Biodegradazione o riciclo?

Le bioplastiche potrebbero sembrare la soluzione ideale al problema dell’impatto ambientale della plastica, suggerendo la possibilità di mantenere un’economia lineare in cui questi materiali vengono prodotti, utilizzati e poi trasformati in compost, o addirittura dispersi nell’ambiente, contando sulla loro biodegradabilità. Tuttavia, questa visione è fuorviante e insostenibile. La realtà è che non disponiamo di sufficienti risorse naturali per produrre tutta la biomassa necessaria a soddisfare l’attuale fabbisogno di plastica. Attualmente, solo lo 0,02% dell’uso globale di terreni agricoli è dedicato alla produzione di precursori per le bioplastiche. Tuttavia, è improbabile che la biomassa possa sostituire completamente le risorse fossili nella produzione di plastica. Secondo alcune stime, per sostituire completamente con bioplastiche le 170 milioni di tonnellate di imballaggi in plastica prodotti annualmente nel mondo, sarebbe necessario utilizzare più della metà della produzione mondiale di mais e aumentare del 60% l’utilizzo annuale di acqua dolce dell’Europa.
Inoltre, la biodegradazione non è la soluzione miracolosa in grado di frenare l’inquinamento da plastica. Tutt’altro. Tipicamente si classifica come lo scenario di fine vita meno desiderabile per le bioplastiche, specialmente se avviene in discariche anaerobiche con emissioni libere di gas. La digestione anaerobica industriale offre una potenziale via per il recupero di metano ed energia. Una biodegradazione vera e rapida senza il rilascio di sostanze chimiche tossiche potrebbe rivelarsi utile in contesti in cui non esistono altre forme di riciclo e dovrebbe essere considerata solo come un’opzione di fine vita per polimeri facilmente idrolizzabili, come il PLA, ma è necessaria più ricerca sull’impatto delle microplastiche come prodotti intermedi.
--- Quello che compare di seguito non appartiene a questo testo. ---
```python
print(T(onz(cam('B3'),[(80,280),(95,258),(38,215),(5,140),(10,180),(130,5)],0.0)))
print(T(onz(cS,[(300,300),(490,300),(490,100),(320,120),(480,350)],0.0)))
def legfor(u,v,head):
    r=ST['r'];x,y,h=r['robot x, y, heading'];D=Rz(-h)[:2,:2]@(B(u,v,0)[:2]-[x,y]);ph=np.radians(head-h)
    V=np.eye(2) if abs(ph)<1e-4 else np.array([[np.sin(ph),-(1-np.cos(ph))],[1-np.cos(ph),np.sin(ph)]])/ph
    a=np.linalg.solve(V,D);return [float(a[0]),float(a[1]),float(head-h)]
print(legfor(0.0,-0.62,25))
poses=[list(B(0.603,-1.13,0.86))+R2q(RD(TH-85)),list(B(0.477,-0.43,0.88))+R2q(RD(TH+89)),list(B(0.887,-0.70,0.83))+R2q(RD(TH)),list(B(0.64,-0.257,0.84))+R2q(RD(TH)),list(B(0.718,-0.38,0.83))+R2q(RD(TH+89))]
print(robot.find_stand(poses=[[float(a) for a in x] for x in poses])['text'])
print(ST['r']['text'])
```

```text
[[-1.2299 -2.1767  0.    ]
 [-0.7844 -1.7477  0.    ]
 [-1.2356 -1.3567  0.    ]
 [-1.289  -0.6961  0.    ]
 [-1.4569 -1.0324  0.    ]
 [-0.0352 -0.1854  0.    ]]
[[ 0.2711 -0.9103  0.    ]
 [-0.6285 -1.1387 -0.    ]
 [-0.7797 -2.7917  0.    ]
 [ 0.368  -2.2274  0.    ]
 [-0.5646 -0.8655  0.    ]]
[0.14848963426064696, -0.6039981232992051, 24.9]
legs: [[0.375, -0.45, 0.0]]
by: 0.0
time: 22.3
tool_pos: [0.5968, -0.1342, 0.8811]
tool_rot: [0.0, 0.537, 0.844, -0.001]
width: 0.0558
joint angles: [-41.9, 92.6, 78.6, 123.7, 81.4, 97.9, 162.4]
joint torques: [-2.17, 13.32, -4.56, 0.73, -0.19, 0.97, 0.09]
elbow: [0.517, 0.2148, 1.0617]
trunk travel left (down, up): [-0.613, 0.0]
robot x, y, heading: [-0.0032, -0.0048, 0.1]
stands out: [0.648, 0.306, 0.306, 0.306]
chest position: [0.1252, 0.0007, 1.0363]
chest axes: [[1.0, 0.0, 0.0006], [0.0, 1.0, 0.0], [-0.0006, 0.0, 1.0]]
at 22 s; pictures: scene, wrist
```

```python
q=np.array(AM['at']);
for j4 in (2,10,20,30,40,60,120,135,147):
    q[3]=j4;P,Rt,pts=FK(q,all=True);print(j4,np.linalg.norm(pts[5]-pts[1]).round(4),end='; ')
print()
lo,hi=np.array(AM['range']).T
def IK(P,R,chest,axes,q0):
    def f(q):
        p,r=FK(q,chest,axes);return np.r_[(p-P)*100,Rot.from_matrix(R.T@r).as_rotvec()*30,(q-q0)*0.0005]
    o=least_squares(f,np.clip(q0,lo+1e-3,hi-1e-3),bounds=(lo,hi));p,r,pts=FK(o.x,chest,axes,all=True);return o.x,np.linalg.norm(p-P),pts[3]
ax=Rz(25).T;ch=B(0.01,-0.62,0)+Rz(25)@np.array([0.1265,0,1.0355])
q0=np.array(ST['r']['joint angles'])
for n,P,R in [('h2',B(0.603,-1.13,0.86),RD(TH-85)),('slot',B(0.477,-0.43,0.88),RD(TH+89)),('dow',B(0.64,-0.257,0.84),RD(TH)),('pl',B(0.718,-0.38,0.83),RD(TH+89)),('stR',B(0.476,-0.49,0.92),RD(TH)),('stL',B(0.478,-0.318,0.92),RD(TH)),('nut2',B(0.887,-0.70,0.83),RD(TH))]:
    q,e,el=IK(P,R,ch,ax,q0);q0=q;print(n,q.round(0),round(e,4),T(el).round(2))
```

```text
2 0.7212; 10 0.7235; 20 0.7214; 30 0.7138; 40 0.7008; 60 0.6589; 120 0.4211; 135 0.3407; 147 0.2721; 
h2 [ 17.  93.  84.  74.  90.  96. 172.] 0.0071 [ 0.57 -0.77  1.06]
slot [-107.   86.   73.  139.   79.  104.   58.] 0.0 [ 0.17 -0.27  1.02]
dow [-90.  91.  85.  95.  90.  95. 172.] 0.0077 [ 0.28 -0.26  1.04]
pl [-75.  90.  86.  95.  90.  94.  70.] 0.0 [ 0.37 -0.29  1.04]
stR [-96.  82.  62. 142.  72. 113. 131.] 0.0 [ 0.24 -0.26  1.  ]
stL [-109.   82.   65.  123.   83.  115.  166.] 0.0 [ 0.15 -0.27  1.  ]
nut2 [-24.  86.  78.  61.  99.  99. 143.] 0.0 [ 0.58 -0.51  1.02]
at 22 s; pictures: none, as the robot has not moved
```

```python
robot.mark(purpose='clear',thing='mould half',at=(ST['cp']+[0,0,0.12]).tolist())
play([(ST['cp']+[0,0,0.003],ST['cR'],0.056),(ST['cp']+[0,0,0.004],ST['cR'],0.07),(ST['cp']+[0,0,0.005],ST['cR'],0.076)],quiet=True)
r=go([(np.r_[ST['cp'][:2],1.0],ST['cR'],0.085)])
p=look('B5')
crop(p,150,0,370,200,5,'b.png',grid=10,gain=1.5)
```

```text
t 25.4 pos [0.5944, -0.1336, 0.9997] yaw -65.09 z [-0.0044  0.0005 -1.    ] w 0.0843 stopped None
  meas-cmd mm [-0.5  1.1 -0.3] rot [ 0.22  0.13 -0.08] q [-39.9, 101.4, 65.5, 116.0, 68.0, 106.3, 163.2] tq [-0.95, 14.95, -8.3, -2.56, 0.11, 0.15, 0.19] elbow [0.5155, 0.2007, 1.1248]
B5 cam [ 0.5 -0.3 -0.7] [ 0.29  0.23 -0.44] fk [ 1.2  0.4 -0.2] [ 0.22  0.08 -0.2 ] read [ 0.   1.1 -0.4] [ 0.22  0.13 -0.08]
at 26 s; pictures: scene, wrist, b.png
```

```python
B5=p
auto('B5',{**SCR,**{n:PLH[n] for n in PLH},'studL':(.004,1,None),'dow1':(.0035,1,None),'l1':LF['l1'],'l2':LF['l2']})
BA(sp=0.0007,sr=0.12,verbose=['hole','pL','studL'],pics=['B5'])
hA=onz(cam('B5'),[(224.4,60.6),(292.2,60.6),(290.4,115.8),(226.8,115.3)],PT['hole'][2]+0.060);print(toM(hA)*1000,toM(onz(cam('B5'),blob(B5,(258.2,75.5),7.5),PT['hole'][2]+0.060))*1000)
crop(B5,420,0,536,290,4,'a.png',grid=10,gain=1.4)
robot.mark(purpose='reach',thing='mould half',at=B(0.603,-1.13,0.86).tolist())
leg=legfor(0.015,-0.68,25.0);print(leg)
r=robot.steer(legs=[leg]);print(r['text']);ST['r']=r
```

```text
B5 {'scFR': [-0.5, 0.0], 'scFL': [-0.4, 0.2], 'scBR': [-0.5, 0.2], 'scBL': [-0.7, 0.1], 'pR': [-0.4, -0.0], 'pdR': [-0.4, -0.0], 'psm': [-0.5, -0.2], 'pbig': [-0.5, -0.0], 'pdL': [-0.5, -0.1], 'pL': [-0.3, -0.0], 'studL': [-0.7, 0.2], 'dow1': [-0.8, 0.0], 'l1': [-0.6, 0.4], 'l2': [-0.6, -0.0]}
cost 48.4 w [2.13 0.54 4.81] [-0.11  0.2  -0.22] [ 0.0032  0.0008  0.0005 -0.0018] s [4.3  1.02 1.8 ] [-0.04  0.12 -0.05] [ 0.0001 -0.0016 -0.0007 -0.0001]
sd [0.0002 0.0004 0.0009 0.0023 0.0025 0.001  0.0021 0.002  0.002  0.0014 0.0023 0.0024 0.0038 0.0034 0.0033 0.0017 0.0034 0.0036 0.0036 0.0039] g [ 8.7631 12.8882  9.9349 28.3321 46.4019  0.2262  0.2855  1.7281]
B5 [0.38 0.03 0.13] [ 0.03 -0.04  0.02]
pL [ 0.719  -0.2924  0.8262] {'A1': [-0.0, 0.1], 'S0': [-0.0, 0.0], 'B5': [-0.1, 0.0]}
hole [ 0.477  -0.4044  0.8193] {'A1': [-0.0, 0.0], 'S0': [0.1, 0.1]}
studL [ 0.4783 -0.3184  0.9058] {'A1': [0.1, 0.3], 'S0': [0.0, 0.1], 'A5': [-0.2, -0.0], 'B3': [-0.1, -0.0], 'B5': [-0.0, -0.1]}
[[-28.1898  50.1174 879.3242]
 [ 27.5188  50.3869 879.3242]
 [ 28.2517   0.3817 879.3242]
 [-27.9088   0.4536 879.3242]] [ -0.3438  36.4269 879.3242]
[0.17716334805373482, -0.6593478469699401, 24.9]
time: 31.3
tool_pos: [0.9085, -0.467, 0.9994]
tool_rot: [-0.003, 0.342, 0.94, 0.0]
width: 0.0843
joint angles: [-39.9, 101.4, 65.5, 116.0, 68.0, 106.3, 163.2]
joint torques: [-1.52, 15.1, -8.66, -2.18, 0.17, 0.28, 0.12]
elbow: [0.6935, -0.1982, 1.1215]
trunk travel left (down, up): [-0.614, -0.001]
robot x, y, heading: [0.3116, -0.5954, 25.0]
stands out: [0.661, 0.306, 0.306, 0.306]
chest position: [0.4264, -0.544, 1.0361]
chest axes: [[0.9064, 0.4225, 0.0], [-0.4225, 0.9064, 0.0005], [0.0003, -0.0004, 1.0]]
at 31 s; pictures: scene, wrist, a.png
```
La vera soluzione sostenibile risiede nella transizione verso un’economia circolare, basata sul riciclo e sul riutilizzo dei materiali (figura 4). Per minimizzare l’impatto ambientale e ridurre i rifiuti plastici, è necessario applicare i principi dell’economia circolare a ogni fase della catena di approvvigionamento della plastica. Ciò implica la progettazione di prodotti riutilizzabili e riciclabili, il miglioramento dell’efficienza energetica nella produzione di bioplastiche, l’aumento dei tassi di raccolta e l’implementazione di metodi di riciclo e “upcycling” robusti e circolari. Tuttavia, la realizzazione di questi obiettivi non richiede solo progressi tecnologici, ma anche investimenti economici e incentivi finanziari creati dai legislatori, data la competitività in termini di costi delle pratiche industriali e dei modelli di business lineari già consolidati.